В темноте запахло водорослями и мокрым песком. Далеко за мысом небо вдруг осветилось.

— Пожар? — спросил Фрол.

Ростислав отозвался:

— Нет. Огни Ленинграда.

Горн в потемневшем лесу звал нас на поверку.

* * *

Строевую подготовку закончили, вернулись в училище. Проводили Юру: его, как отличника, быстро приняли на кораблестроительный факультет. Мы подарили ему множество, по нашему мнению, необходимых вещей: записные книжки, бумажник, портсигар, все книги о кораблестроении и кораблестроителях, которые только нашли в магазине «Военная книга» на Невском. Прощание было душевным и дружеским. Юра обещал часто нас навещать. В нашем училище одним нахимовцем стало меньше.

Глава пятая

ПЕРВОЕ ПЛАВАНИЕ

— Мы идем в плавание! — придя домой, объявил я отцу.

— До начала занятий? Тебе повезло. И далеко идете?

— В Таллин, в Либаву… Увидим всю Балтику.

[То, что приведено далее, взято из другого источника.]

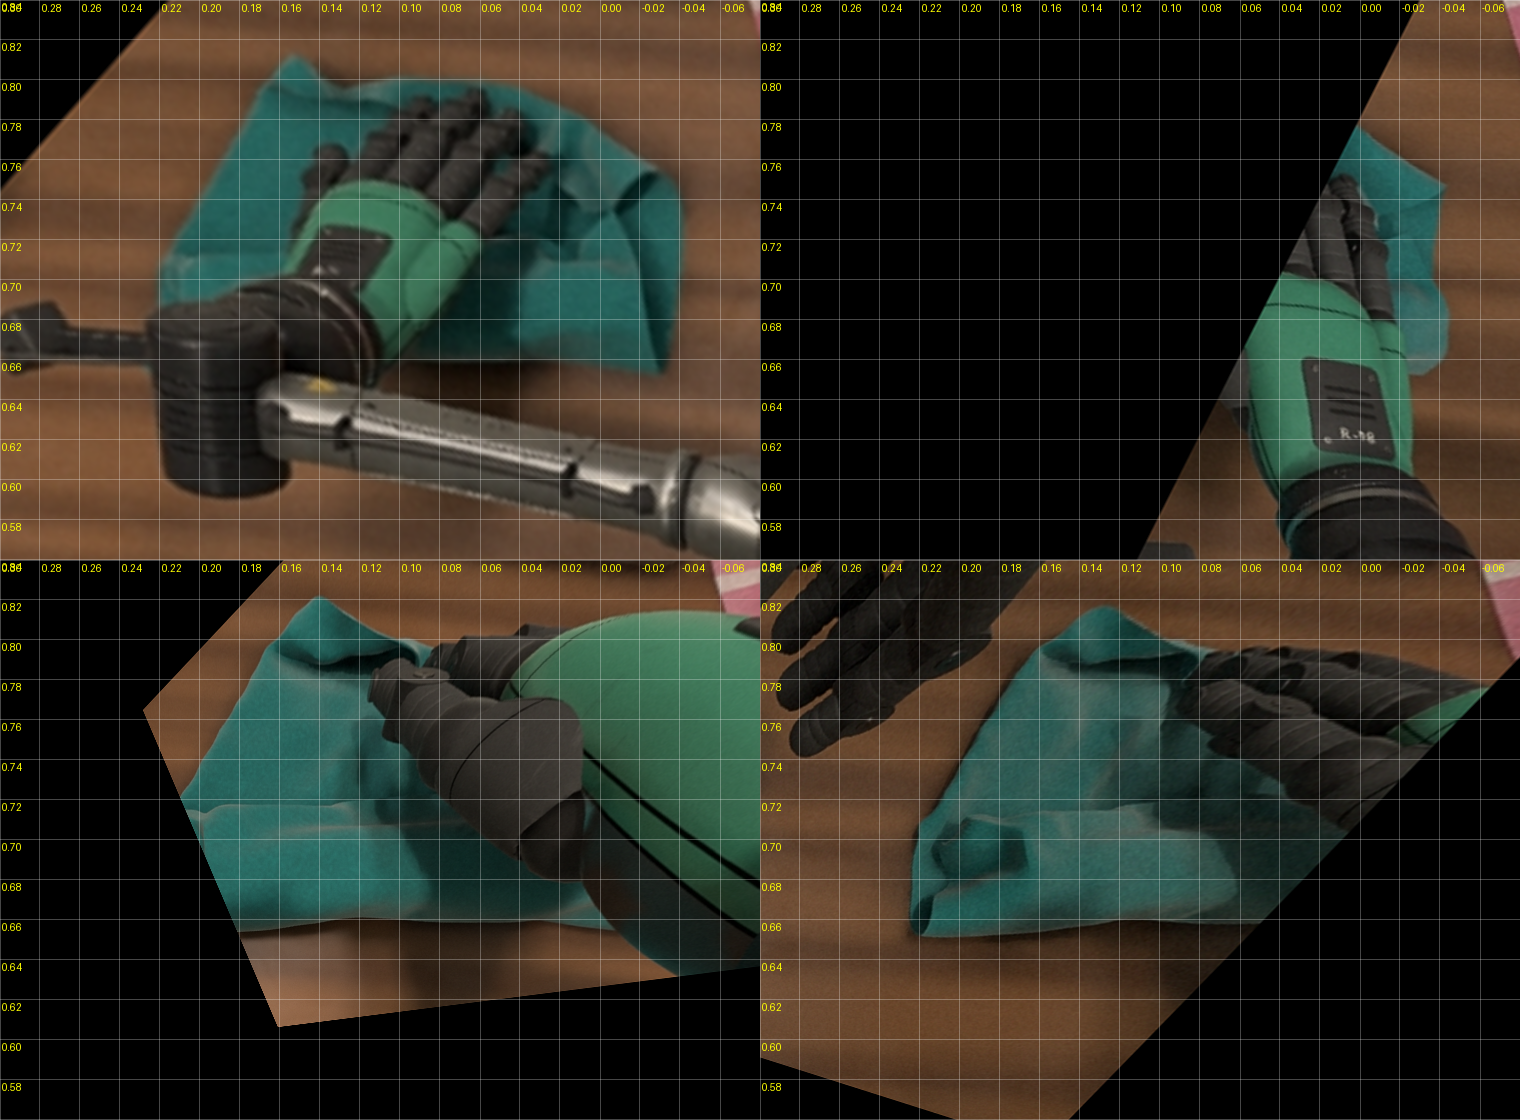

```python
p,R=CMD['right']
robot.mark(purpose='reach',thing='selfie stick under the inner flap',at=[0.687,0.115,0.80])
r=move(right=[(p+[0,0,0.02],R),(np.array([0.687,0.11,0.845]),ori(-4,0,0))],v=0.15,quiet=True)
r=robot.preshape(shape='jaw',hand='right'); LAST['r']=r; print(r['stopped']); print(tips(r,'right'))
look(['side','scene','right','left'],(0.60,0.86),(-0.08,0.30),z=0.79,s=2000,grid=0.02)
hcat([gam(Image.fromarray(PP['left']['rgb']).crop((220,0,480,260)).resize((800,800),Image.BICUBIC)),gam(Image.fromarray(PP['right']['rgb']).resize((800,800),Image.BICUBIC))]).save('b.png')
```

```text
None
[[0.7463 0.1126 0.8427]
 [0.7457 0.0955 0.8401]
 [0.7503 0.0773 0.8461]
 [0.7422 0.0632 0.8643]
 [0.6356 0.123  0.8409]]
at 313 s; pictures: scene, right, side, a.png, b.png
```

— Ну, положим, не всю. А на чем пойдешь?

— На канлодке.

— Покачает!

— На крейсере я не укачивался.

— На канонерской лодке в шторм сильно потряхивает. Что ж? Привыкай, моряк, привыкай, — похлопал отец меня по плечу. — Смотри, приглядывайся получше. Тебе по этому пути придется водить корабли… Ну, а меня тоже можешь поздравить. Завтра еду на Черное море.

— На катера?

— Угадал.

— В свое соединение?

— Да. Командиром. Не окончи я академии, ни за что бы не получил соединения. Время шагает вперед и опережает нас, грешных. Техника — новая, вооружение — новое, тактика — новая… Ну, что же, Кит? Будем собирать чемоданы?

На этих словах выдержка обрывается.